It may not feel like it, but the S&P 500 is only down 4.34% for the year. Hardly disastrous, but on a closing basis we are now 13.43% off the highs set in September.
A correction is typically defined as a 10% drop for a stock or an index from a recent peak, while a bear market is a 20%-plus decrease.
Perhaps the reason this correction feels worse is the number of individual stocks that are already in a bear market. Before yesterday’s brutal action, there were already 53% of stocks in the S&P 500 that were more than 20% off their highs.
In October, I pointed out a nasty long-term divergence which appears to still be impacting the market.

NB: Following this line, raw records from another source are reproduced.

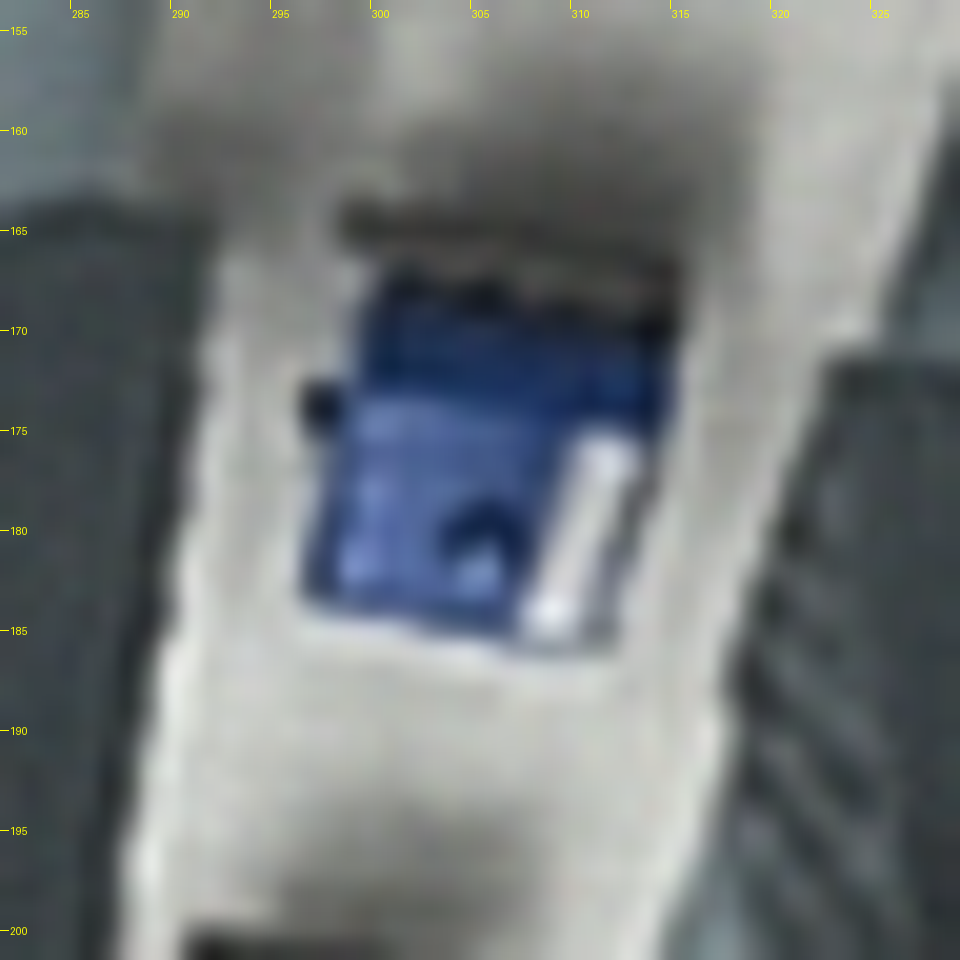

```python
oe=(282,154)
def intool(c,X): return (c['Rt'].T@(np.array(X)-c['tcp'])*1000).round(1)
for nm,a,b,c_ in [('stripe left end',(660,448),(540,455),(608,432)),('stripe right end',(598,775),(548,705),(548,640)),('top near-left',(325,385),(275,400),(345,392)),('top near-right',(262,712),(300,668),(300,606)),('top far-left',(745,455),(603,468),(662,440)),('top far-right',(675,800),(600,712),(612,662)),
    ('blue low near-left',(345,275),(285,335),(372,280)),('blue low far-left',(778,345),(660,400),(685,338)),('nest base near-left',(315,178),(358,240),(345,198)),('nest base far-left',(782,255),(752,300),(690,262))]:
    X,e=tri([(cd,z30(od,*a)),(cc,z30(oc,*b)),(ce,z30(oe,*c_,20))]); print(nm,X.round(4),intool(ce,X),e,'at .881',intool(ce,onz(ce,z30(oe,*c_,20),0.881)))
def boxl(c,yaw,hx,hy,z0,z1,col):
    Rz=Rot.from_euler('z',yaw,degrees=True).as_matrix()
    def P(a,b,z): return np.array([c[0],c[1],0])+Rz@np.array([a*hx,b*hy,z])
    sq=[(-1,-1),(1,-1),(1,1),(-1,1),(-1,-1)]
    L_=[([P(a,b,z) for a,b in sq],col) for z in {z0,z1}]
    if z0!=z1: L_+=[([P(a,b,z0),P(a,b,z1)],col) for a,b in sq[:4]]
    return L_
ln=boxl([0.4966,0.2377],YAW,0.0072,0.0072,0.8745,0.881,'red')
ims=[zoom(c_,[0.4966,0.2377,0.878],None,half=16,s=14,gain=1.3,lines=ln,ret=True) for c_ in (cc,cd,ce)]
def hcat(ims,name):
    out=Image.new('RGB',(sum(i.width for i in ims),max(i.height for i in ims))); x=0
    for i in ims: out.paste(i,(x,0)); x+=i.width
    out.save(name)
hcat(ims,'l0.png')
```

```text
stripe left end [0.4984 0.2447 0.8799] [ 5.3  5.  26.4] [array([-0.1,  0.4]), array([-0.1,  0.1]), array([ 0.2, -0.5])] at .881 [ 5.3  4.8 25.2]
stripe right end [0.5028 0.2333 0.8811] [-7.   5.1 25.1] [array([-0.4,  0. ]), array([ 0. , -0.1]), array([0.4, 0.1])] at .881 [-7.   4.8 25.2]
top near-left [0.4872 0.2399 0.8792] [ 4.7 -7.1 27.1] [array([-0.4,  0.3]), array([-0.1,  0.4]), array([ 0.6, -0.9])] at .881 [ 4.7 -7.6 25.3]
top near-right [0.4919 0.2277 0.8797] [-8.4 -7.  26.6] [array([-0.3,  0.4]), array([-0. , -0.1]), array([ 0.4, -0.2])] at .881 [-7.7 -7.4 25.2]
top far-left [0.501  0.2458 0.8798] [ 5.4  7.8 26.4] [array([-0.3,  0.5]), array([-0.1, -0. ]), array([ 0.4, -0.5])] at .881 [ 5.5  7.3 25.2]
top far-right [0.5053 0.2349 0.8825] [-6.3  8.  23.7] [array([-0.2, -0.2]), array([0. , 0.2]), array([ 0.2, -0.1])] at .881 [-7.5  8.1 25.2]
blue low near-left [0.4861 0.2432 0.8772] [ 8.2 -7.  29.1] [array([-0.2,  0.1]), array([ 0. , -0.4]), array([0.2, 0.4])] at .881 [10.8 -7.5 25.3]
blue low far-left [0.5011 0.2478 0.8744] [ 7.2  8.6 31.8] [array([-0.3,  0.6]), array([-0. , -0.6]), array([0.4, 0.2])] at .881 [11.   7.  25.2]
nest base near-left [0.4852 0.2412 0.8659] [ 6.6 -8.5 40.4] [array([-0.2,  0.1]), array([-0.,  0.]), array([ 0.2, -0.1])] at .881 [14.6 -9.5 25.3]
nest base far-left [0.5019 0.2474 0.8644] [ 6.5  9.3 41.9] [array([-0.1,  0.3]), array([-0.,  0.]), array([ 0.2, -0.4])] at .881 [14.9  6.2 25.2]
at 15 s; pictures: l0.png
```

Like 2015, we are already in a “stealth bear market” where the indexes might not be in bear market territory, but most stocks are.

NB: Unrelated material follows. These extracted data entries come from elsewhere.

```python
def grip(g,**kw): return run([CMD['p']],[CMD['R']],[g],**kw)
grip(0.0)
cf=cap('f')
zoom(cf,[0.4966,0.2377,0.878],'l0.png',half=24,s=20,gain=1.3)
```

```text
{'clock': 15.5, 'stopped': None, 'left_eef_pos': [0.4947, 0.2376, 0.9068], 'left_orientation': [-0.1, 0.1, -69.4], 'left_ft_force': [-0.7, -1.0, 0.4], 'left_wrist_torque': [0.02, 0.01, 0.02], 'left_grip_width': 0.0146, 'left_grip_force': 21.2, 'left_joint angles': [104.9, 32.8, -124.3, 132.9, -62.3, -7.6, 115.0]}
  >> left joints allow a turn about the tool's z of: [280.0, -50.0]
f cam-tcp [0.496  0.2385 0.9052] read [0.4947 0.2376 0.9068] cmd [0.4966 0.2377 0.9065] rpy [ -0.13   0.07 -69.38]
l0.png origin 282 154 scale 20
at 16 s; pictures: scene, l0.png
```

Whether the indexes follow those stocks in to a bear market remains to be seen, and bulls really need the market to find support at these crucial levels.
Mark Arbeter shares some excellent charts today on Twitter which I’m re-posting below. You can see what I mean when I talk about “crucial levels”.
It’s clear that bulls need to defend these level, otherwise we could easily see a drop to the 2015 highs of 2135. That would imply a further 16% downside from here, for a total decline of 27.40%.
Not saying that’s going to happen as no one can predict the future, but there isn’t a whole lot of chart support on the S&P 500 from 2500 down to 2135.
Brian Shannon also reminds us that some of the best rallies can come during bear markets. During the last bear market, we saw nine rallies of more than 9.5% and three greater than 20%.
Good luck out there traders, this is a very different market to what we have seen in the last few years.